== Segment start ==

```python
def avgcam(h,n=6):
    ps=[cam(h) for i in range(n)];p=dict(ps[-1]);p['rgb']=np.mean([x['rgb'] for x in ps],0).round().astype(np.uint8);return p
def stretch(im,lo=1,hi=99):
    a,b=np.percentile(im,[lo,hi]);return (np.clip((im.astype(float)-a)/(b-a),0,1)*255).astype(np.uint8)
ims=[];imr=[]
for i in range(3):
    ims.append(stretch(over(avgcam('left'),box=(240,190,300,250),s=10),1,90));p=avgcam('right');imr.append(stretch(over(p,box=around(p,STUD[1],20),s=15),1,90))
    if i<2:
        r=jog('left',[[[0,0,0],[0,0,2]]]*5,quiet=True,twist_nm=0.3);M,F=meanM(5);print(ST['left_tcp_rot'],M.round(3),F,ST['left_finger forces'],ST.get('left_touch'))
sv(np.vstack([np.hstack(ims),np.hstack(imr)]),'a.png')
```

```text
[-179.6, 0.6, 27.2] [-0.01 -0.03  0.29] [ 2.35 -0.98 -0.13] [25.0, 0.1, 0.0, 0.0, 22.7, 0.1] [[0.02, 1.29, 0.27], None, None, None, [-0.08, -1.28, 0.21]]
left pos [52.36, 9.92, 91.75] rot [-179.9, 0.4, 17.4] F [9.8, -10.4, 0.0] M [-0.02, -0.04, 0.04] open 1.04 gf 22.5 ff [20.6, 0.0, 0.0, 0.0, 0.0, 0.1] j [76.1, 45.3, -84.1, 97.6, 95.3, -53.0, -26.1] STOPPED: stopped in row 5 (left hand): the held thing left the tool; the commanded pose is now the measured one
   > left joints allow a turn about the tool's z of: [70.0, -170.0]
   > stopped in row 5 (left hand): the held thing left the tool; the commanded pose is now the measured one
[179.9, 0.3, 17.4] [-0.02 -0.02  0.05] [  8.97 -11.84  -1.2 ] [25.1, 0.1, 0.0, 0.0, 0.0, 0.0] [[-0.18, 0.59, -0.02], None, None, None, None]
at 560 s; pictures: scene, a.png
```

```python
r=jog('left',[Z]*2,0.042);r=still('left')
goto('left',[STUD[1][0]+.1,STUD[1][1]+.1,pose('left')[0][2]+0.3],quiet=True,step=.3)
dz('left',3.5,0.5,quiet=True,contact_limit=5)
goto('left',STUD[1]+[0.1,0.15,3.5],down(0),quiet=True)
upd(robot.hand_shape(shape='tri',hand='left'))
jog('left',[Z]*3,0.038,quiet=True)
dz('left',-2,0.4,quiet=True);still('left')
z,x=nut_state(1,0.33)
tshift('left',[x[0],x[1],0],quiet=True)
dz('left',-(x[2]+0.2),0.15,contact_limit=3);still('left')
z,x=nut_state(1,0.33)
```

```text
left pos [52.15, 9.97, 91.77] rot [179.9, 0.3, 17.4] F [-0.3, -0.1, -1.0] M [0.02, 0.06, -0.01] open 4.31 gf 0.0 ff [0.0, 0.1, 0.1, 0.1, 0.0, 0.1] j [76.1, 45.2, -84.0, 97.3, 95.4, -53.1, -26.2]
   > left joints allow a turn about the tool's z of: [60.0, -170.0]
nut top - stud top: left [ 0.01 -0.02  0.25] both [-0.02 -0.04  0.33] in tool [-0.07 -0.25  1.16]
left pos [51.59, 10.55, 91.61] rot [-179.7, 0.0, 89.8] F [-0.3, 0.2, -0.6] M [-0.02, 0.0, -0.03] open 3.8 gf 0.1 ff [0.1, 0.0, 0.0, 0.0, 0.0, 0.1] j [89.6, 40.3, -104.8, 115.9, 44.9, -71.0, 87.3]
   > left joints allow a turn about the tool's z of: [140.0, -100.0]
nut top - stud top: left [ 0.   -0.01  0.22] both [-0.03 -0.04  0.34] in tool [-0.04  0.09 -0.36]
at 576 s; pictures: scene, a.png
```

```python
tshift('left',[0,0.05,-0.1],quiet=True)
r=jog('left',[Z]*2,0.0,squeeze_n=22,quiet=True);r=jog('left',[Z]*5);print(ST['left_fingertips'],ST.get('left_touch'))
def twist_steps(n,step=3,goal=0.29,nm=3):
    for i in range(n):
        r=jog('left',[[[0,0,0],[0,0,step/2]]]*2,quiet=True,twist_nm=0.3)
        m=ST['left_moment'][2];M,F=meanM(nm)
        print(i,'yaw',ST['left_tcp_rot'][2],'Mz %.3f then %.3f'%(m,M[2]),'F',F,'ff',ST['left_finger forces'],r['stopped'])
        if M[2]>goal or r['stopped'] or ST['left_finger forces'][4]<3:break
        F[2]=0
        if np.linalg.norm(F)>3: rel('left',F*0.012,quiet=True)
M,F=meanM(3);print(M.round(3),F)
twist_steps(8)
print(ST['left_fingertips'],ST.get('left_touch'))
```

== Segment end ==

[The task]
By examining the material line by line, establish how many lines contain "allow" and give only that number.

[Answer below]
3